Der unabhängige Verwaltungssenat kann im Hinblick auf das Verschlechterungsverbot des § 51 Abs 6 VStG und, weil er gemäß § 66 Abs 4 AVG iVm § 24 VStG an die Sache (Ermahnung) gebunden ist, den Inhalt des Ermahnungsbescheides nicht auswechseln und etwa nachträglich eine Strafe gegen die Bwin verhängen.
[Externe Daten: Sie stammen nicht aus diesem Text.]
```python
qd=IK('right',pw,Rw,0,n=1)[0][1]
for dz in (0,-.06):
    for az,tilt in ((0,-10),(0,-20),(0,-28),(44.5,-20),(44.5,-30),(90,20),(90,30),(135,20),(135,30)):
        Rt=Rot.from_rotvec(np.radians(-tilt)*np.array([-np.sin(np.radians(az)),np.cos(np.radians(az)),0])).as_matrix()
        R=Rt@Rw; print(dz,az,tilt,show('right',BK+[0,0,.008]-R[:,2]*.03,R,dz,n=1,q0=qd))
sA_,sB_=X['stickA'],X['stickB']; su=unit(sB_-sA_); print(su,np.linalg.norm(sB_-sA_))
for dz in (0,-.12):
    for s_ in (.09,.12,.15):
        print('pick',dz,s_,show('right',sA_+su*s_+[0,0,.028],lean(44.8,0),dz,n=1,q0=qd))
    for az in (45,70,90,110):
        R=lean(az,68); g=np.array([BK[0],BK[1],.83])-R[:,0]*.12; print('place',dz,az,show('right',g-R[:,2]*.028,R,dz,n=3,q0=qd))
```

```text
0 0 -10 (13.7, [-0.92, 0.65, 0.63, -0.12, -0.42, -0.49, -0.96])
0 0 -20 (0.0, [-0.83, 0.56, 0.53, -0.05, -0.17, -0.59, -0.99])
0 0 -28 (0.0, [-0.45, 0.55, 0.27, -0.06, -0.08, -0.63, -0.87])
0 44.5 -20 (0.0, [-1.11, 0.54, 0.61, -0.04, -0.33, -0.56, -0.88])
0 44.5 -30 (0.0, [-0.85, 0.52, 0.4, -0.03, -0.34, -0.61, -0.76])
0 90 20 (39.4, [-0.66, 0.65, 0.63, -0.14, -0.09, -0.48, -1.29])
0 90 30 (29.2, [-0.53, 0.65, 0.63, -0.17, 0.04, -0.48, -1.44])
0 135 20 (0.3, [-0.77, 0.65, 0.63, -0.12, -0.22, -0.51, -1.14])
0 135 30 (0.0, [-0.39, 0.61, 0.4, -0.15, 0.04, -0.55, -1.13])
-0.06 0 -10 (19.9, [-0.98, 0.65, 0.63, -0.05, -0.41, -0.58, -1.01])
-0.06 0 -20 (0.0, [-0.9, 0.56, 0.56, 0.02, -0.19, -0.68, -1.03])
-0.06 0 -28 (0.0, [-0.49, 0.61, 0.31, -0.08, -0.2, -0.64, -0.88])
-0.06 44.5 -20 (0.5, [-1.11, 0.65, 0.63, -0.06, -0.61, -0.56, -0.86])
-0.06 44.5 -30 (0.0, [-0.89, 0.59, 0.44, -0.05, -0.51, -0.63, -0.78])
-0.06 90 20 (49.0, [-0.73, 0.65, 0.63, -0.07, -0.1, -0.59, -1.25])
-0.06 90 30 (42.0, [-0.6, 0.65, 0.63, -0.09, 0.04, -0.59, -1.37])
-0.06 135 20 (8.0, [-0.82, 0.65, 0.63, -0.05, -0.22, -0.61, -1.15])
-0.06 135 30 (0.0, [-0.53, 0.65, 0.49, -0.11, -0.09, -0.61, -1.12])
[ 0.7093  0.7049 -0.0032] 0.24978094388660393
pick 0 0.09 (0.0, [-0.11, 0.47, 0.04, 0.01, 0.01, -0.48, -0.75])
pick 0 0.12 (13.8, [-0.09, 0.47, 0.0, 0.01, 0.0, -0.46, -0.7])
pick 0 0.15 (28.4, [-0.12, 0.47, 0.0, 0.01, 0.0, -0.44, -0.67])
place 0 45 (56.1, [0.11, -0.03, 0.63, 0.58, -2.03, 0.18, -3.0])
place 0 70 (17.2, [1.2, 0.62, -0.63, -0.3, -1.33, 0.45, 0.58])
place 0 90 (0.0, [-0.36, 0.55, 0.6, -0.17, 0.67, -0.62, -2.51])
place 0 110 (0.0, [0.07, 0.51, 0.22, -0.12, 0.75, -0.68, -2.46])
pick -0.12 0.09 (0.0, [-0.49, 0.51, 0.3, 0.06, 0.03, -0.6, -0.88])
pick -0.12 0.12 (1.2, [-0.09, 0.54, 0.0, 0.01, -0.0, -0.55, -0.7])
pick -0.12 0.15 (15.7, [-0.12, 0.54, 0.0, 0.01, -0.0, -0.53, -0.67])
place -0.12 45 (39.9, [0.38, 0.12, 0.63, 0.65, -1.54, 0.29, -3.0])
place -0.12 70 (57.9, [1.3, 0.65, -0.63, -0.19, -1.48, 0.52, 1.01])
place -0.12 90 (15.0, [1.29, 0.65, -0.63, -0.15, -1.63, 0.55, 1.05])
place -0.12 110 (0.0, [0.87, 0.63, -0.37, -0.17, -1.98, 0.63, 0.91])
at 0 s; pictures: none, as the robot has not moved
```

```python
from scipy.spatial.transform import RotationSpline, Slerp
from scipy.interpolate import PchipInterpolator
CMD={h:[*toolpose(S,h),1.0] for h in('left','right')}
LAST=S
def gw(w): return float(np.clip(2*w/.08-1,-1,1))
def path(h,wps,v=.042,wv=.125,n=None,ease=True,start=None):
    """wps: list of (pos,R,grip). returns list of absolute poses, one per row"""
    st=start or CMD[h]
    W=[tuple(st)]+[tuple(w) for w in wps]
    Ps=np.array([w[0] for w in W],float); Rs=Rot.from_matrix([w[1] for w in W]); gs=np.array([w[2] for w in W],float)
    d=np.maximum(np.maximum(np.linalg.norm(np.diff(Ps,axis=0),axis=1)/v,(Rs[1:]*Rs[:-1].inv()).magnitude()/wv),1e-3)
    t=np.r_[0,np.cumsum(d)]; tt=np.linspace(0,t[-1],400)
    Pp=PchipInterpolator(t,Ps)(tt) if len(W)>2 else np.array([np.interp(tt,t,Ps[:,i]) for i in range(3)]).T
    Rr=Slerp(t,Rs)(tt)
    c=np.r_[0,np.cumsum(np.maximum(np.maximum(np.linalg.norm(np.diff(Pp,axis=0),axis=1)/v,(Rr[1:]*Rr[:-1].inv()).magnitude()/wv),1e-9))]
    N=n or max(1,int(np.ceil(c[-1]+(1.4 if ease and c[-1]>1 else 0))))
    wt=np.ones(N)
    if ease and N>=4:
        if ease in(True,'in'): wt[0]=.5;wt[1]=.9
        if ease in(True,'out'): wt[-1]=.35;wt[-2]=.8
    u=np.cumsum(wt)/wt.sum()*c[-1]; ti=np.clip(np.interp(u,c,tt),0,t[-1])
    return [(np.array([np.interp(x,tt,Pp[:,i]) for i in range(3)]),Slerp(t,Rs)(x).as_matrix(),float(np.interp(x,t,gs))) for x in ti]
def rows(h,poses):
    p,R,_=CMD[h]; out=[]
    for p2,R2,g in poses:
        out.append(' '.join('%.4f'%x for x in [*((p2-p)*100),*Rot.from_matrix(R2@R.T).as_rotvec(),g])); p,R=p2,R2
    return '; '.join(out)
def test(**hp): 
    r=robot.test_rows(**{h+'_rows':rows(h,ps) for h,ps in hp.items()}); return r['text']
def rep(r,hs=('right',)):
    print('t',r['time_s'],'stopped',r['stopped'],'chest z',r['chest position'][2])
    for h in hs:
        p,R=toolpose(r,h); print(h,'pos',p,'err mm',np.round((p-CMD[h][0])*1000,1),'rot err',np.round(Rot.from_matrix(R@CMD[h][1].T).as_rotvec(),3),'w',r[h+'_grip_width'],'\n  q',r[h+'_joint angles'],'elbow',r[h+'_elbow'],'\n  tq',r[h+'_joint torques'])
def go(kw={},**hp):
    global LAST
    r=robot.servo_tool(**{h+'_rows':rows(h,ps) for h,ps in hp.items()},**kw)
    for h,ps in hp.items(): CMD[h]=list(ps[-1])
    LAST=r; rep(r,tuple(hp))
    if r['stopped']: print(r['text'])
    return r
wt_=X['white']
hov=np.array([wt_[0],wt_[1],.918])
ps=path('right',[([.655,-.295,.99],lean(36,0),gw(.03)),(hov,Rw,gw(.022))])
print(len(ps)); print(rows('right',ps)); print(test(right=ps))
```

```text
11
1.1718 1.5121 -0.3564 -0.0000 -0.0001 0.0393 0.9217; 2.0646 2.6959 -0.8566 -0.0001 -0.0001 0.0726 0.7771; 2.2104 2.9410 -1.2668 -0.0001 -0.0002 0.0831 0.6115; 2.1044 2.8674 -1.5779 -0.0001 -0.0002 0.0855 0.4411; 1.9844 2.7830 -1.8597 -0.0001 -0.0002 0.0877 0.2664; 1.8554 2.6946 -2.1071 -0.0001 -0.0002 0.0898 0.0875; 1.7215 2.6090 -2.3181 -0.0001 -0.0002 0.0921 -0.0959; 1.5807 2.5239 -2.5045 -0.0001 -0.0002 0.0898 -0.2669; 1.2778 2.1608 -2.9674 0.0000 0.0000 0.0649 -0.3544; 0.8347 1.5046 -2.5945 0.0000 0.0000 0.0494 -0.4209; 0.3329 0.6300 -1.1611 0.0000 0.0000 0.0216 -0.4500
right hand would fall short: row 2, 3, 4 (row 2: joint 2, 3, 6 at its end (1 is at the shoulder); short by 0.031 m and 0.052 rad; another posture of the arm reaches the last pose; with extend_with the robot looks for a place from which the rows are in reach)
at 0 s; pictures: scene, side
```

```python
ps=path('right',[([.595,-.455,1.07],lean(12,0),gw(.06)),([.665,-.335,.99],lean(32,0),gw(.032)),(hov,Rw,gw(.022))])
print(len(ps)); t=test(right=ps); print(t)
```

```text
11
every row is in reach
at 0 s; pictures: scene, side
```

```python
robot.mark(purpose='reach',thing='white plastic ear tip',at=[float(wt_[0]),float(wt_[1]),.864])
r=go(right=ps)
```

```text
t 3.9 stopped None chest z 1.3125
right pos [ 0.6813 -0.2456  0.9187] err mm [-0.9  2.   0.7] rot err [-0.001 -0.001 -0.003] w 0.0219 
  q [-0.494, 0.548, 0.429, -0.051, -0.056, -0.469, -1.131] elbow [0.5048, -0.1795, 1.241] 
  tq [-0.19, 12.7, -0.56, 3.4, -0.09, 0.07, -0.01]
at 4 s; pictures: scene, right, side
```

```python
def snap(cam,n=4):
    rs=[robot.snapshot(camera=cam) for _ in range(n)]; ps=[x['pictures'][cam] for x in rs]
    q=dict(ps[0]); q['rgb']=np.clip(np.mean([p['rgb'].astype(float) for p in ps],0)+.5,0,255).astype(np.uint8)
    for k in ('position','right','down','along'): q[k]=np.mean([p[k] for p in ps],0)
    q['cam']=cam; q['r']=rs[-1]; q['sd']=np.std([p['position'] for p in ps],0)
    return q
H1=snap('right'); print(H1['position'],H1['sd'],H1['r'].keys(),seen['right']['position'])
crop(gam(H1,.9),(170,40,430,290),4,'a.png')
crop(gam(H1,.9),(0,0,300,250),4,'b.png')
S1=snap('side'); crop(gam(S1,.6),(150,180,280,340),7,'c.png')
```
Es bleibt daher nur, die Berufung als unbegründet abzuweisen und den erstbehördlichen Bescheid zu bestätigen, auch wenn ein geringes und damit deutlich unterhalb des Regelfalles liegendes Verschulden bei der Bwin nicht vorzuliegen scheint.

 

 

Rechtsmittelbelehrung:

Gegen diesen Bescheid ist kein ordentliches Rechtsmittel zulässig.

 

Hinweis:

Gegen diesen Bescheid kann innerhalb von sechs Wochen ab seiner Zustellung Beschwerde an den Verfassungsgerichtshof und/oder an den Verwaltungsgerichtshof erhoben werden; diese muss – von gesetzlichen Ausnahmen abgesehen – jeweils von einem Rechtsanwalt unterschrieben sein. Für jede dieser Beschwerden ist eine Gebühr von 220 Euro zu entrichten.